The best ‘something for every-teen’ films for parties
After refusing to sit through another screening of a cliche-packed ‘teen flick’ at parties, here’s a list of films that can be enjoyed by everyteen, from the chick-flick cliques to the marvel geeks (and that won’t make cinephiles want to claw their eyes out).
1. Baby Driver
Yeah baby, first place goes to Edgar Wright’s most thrilling cinematic romp.

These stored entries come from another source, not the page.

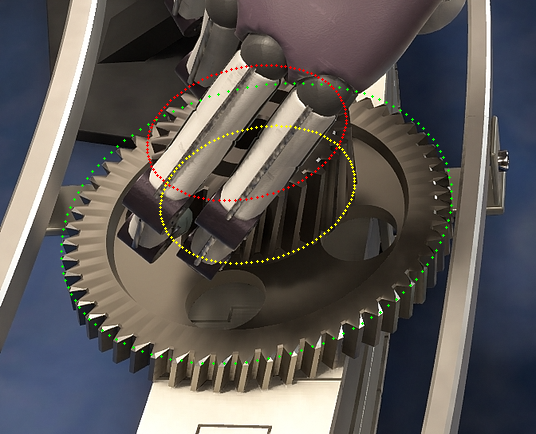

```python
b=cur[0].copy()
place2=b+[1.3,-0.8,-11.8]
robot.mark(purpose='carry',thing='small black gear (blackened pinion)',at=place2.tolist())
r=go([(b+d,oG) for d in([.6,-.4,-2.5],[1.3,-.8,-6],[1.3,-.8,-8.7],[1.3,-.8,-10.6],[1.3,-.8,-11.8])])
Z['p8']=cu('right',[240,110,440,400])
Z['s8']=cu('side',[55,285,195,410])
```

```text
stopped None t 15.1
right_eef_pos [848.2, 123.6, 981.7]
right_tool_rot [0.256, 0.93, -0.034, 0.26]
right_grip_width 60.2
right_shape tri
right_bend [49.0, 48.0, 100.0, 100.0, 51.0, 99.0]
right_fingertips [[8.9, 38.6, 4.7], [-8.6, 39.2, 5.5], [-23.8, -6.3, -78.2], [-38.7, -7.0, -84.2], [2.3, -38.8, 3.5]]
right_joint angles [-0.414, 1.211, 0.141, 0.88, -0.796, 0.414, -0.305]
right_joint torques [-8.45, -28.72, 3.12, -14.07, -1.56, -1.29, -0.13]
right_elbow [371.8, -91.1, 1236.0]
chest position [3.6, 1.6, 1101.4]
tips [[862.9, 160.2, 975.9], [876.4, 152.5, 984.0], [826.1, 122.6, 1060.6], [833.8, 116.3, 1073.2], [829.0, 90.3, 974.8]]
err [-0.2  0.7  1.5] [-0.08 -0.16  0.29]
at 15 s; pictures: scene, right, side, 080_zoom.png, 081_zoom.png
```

There really is something for every teen here: rip-roaring chase sequences; a classic romance storyline; successful heist genre tropes. With killer music from the sixties to the naughties, it even has space for a good sing-along.
2. Bodies Bodies Bodies
It’s the typical set up: a group of friends meet in a mansion in the countryside and during a drunken night, someone is killed.
But where you might expect to find some twizzly-moustached suspects, instead there are tiktoking, snowflaky Gen Zers. And rather than a dramatic monologue summarising the suspects and set-up, a whole lot of hissy fits.

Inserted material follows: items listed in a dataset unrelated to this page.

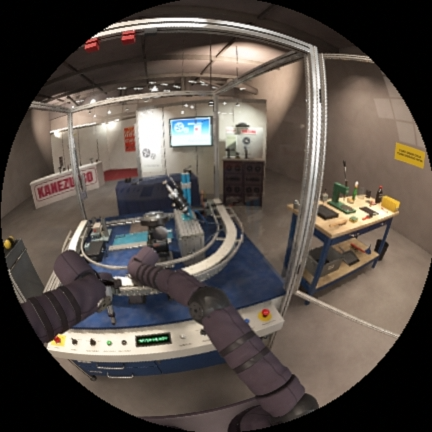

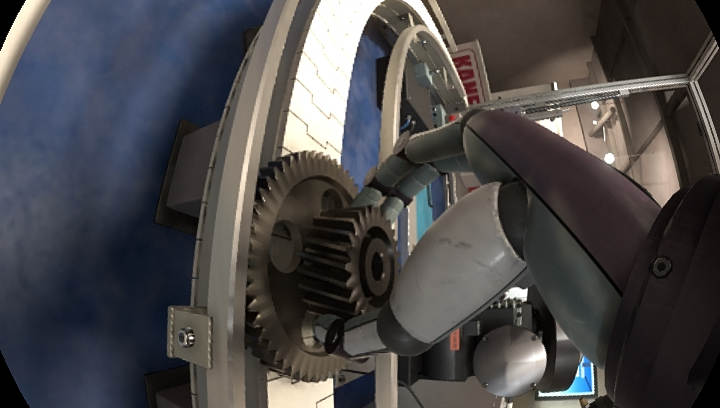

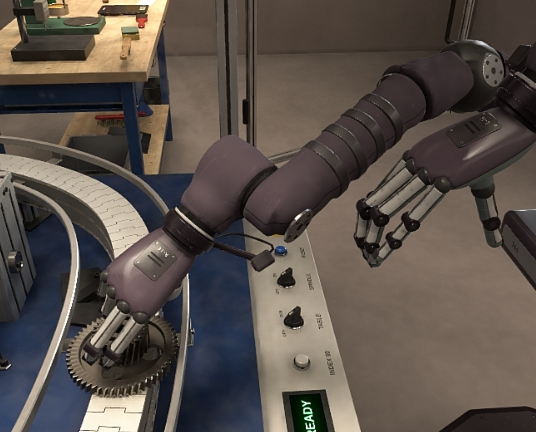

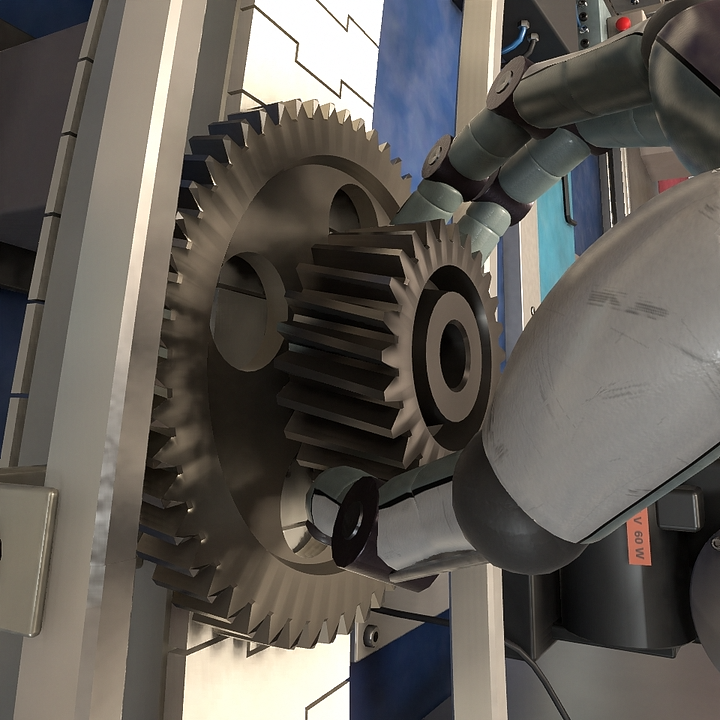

Bodies Bodies Bodies never bothers to scrape even an acrylic nail beneath the surface-level superficiality of the cheap whodunnit tropes and self referential jokes, but the scream-filled slasher moments are amusingly nihilistic and perfect for a teen party.
3. Booksmart
Next: a joyous movie which is centred around a teenage party itself (how very meta).
It follows the inseparable and witty Molly (Beany Feldstein) and Amy (Kaitlyn Dever), best friends who have spent high school buried in books, completing their finals with top grades.
The film sees the two shake off their reputation as stuffy bookworms, while embracing their most wonderful naivity and nerdiness, in their strive to arrive at the biggest graduation house party by the end of the night.
Booksmart is a funny, fast paced and refreshingly feminist film where you can enjoy your own party vicariously through the whimsical adventures of Amy and Molly.
4. Knives Out
This playful and cheekily self-aware comedy-whodunnit is certainly more Agatha Christie-esque that Bodies Bodies Bodies, but its characters are just as deliciously unlikeable.
Dancing between genres, it follows the conflicts of a satirical, imperious and money grasping family whose at times ‘larger-than-life’ characters never quite tip into caricature.
It’s not a heavy piece of cinema, but one that fills its running time with fast-paced, dead pan detective excellence.
5. Misbehaviour
This fictionalised version of an inspiring true story follows Kiera Knightly’s Sally, a no-nonsense university student, who collides with Jessie Buckley’s rambunctious and outrageous Jo, and is thrown into the Women’s Liberation movement in London.
She soon becomes the media representative of the movement in the lead up to protests at the nauseatingly misogynistic Miss World competition.
With a relevant social message (the objectification of women’s bodies is hardly a thing of the past) and infinite warmth, this buoyant film has both laughs and tension throughout.
6. Rocketman
This entertaining biopic bursts with energy and emotional depth, with an excellent central performance from Taron Edgerton.
Its impressive and colourful set pieces have a ‘70s charm which is reflected in the costume as well as the wider atmosphere of the film.
Its an uplifting film, filled with fun sing-along sequences to all of Elton John’s great classics.
7. Jaws
This riveting, anxiety-inducing 80s gem doesn’t get old.
Spielberg's tension-cultivating methods throughout the film are failsafe. The shark is spoken of more than it is seen, and seen more through its terrifying and bloody actions than in the flesh, building up a monstrous mental image and enhancing apprehension.
The appearance of the shark still doesn’t disappoint: the model is brilliantly scary…and comically rubbery (but perhaps this just adds to the fun).